Par rapport aux conflits précédents, la galvanisation politique du conflit ukrainien parmi les alliés de la zone euro-atlantique pourrait attirer un soutien international significatif. D’autres commentateurs ont suggéré que les gains exceptionnels du secteur de l’énergie en Norvège et aux Pays-Bas pourraient également contribuer au financement de la reconstruction (24). Le gouvernement britannique a annoncé le 20 décembre 2022 que : « Notre Fonds international pour l’Ukraine, coprésidé par le Royaume-Uni et le Danemark, a reçu à ce jour des promesses de dons d’une valeur d’un demi-milliard de livres sterling et vient d’achever son premier cycle d’appels d’offres pour des capacités que nous prévoyons d’acquérir rapidement au cours de l’année à venir pour l’Ukraine (25). »
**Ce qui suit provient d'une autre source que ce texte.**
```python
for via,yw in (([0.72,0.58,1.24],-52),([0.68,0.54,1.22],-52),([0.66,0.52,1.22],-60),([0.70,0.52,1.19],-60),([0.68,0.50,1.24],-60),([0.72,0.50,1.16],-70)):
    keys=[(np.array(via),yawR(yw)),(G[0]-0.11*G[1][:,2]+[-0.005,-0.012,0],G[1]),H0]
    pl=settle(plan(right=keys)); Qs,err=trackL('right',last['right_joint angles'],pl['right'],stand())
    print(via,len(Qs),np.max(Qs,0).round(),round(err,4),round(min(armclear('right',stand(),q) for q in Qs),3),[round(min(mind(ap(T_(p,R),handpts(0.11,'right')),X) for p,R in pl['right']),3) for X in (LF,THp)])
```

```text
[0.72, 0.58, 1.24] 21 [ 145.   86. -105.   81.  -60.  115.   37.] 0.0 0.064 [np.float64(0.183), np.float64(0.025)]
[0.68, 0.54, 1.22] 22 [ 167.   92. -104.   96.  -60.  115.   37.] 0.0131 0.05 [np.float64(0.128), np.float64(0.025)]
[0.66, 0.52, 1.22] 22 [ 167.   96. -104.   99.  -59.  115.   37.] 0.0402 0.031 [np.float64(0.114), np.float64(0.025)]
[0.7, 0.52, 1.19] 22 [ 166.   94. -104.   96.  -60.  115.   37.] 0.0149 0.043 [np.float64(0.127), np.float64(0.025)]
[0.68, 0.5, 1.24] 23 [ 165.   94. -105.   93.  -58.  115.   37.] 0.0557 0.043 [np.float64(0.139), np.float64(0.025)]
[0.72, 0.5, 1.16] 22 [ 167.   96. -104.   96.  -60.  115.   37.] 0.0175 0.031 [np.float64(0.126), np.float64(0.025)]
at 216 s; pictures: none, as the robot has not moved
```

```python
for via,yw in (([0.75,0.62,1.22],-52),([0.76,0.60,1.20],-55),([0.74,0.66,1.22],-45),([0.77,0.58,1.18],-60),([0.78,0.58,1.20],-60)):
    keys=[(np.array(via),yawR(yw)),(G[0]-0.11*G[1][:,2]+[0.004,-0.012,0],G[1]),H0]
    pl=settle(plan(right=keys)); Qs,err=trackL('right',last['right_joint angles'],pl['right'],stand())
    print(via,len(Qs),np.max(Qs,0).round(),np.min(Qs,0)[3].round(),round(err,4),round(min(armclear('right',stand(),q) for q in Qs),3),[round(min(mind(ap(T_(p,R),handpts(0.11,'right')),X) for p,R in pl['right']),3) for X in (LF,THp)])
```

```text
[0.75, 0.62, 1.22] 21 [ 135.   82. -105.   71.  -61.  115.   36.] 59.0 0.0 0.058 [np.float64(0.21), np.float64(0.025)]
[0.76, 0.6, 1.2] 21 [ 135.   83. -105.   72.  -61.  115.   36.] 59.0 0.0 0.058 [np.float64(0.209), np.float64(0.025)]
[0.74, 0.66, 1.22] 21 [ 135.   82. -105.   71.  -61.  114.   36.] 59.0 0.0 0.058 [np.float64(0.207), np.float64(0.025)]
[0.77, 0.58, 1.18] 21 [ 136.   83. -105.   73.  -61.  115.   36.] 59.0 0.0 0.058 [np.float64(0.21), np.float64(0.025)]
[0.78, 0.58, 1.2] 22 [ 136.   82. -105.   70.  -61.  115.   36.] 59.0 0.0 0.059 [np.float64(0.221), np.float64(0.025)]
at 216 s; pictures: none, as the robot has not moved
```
Répartition des coûts pour le redressement de l’Ukraine
Il serait assez logique de plaider en faveur d’une répartition politiquement et économiquement acceptable de la contribution au redressement de l’Ukraine, préconisant que l’essentiel des dépenses de défense soit supporté par l’Ukraine. Avec une réduction anticipée de son PIB, l’Ukraine n’a qu’à dépenser « relativement peu » pour atteindre les 2 % du PIB consacrés à sa défense, comme l’ont décidé les ministres de la Défense de l’Otan lors du Sommet de Riga en 2006 (26). Le ministère britannique de la Défense (MoD) indique également que l’inflation des dépenses de défense augmente plus rapidement que l’inflation commerciale, ce qui signifie que le Royaume-Uni devrait dépenser 3,5 % de plus que son budget actuel pour suivre le rythme de l’inflation commerciale (27). Il convient par conséquent de trouver un équilibre entre le financement de la future armée ukrainienne et la poursuite des dons en nature. Les pays donateurs pourraient préférer cette dernière solution, car elle permettrait de renouveler leur propre équipement de défense et stimuler leur propre Base industrielle et technologique de défense (BITD). Cela pourrait toutefois exacerber les problèmes d’interopérabilité déjà existants, en Ukraine (il existe actuellement 15 types d’obus de 155 mm utilisés en Ukraine (28)).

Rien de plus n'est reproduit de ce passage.